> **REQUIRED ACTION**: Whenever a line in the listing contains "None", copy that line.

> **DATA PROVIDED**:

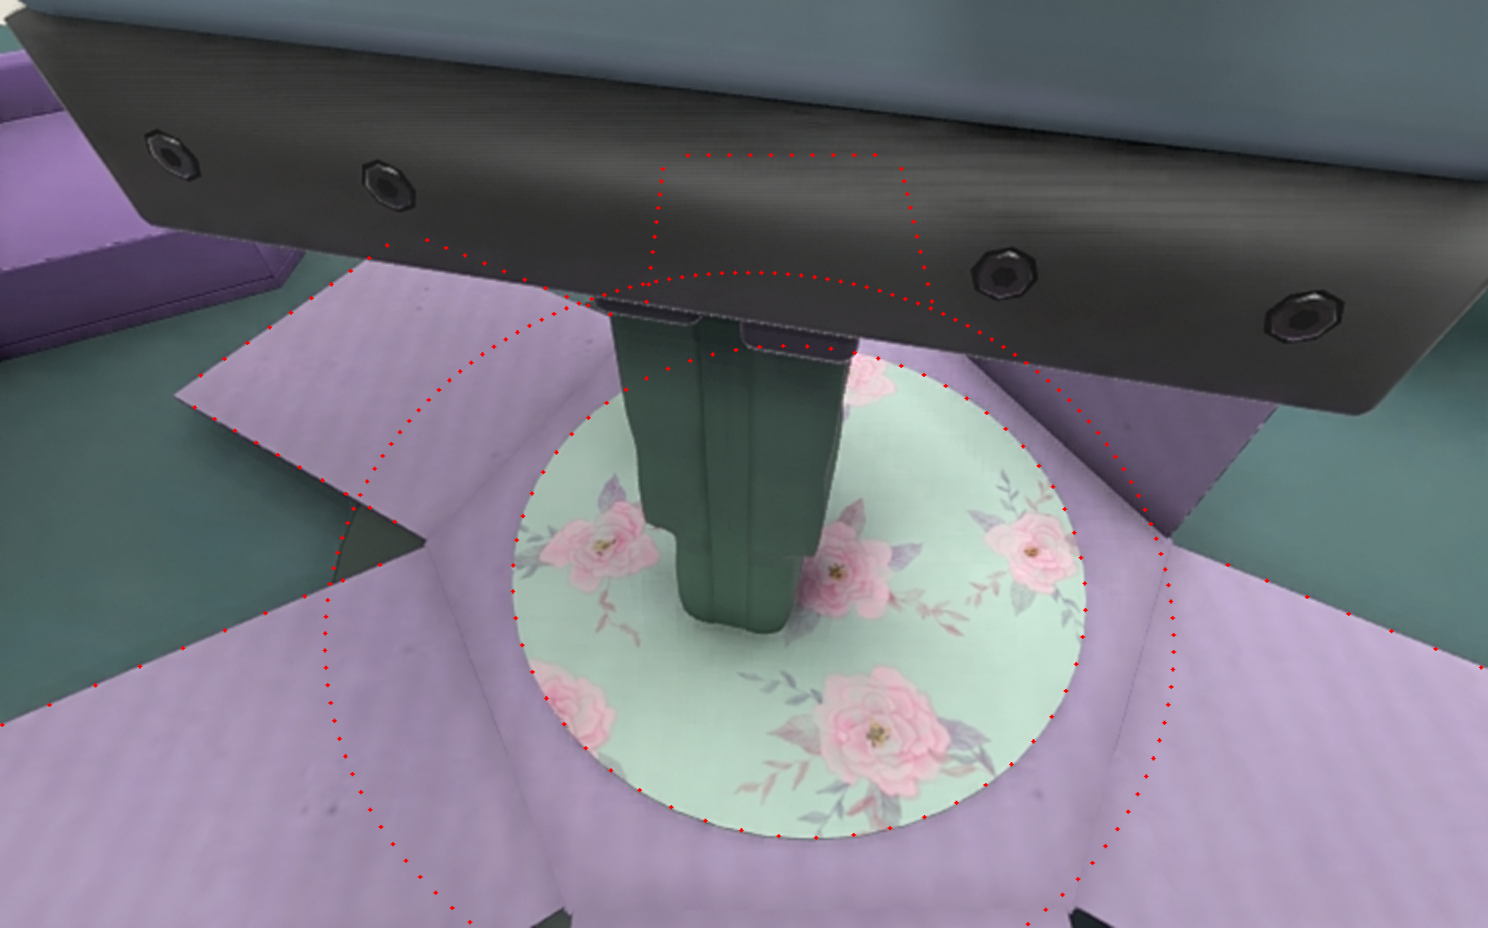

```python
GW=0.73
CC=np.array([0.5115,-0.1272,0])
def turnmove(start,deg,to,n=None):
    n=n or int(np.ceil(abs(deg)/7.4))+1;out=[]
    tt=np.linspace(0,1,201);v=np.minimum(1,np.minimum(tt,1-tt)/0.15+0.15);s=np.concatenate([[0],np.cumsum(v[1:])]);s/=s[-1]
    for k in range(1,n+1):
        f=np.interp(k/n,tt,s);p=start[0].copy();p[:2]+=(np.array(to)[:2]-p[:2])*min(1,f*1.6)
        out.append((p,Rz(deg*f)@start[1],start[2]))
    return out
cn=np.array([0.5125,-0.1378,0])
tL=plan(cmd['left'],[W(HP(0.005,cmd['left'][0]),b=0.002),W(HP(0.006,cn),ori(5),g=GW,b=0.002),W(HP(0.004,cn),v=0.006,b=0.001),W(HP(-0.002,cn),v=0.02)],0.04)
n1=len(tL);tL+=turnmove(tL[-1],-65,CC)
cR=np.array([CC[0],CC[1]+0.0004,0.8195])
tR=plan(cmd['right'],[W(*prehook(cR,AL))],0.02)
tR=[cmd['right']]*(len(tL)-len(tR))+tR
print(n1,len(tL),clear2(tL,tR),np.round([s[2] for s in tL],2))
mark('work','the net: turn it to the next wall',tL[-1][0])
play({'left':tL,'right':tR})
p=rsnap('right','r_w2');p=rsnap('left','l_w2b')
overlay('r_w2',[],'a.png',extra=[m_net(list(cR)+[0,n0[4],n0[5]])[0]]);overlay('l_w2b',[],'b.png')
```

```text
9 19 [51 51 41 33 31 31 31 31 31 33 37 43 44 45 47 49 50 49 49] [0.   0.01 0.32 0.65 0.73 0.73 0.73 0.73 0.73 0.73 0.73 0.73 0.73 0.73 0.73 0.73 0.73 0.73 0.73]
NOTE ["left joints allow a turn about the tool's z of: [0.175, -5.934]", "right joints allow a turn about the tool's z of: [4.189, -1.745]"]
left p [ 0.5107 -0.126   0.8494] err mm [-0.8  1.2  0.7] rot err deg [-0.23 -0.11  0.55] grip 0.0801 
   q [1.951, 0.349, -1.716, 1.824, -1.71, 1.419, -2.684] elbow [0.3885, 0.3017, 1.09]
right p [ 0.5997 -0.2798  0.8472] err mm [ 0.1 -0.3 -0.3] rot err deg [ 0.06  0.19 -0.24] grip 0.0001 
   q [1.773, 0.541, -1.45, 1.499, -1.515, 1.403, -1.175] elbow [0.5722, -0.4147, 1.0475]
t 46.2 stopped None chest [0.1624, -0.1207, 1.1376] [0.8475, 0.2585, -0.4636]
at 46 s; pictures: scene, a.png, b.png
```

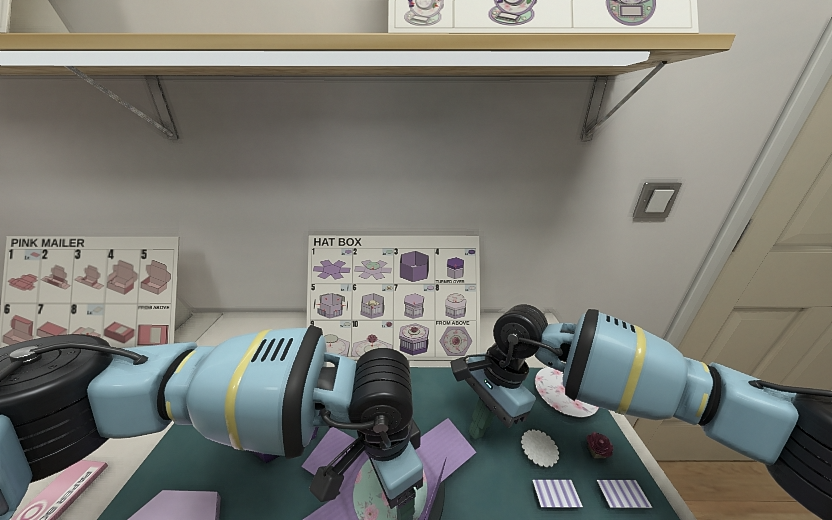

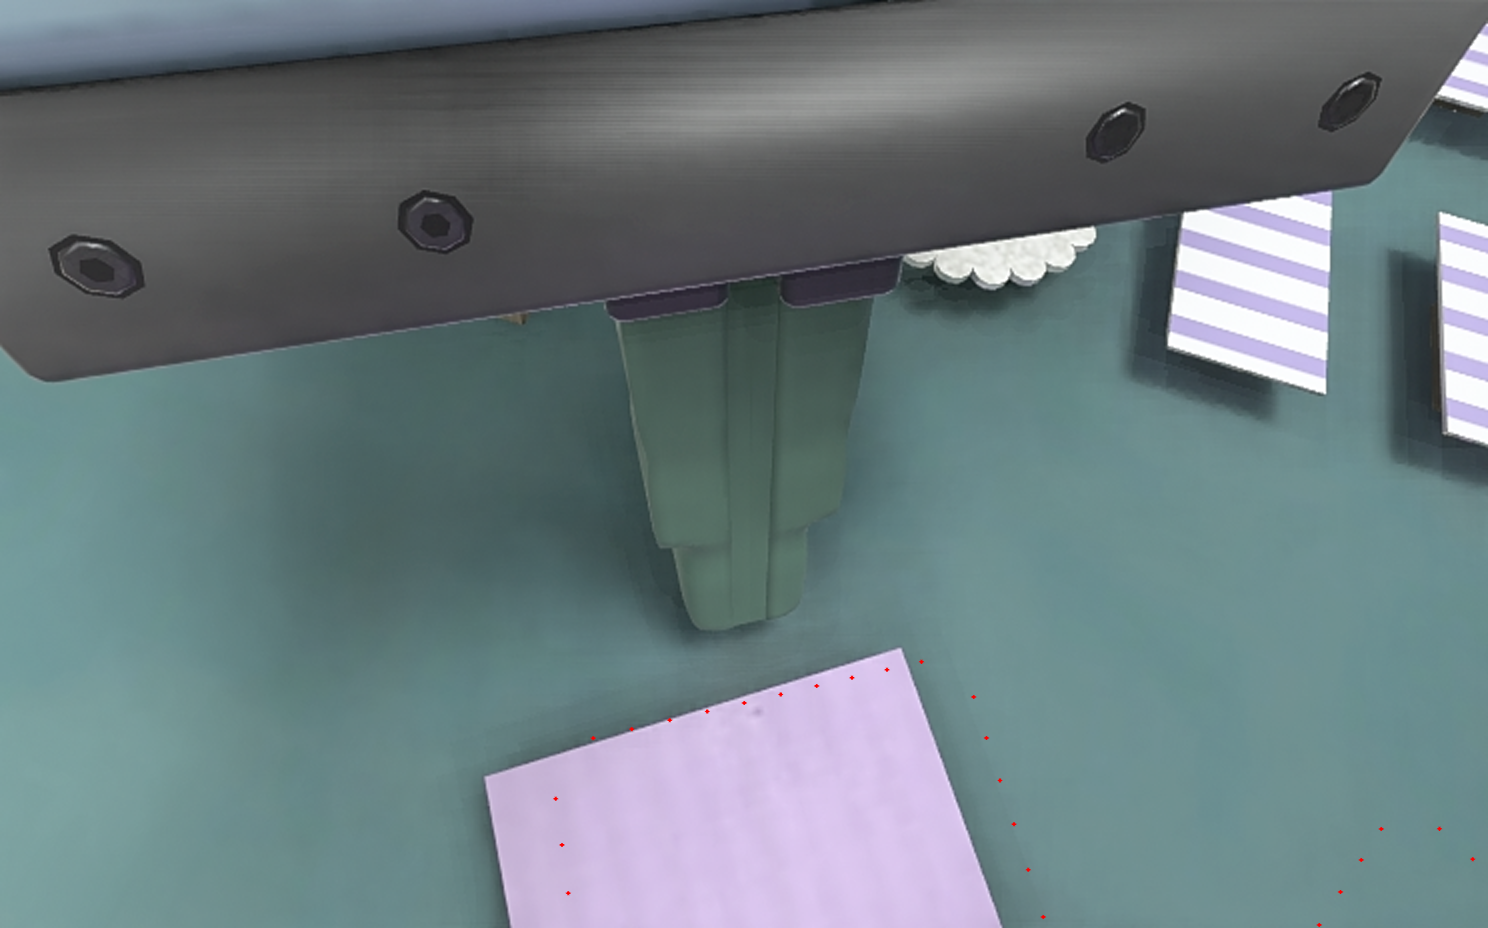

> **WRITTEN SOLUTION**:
def turnmove(start,deg,to,n=None):
t 46.2 stopped None chest [0.1624, -0.1207, 1.1376] [0.8475, 0.2585, -0.4636]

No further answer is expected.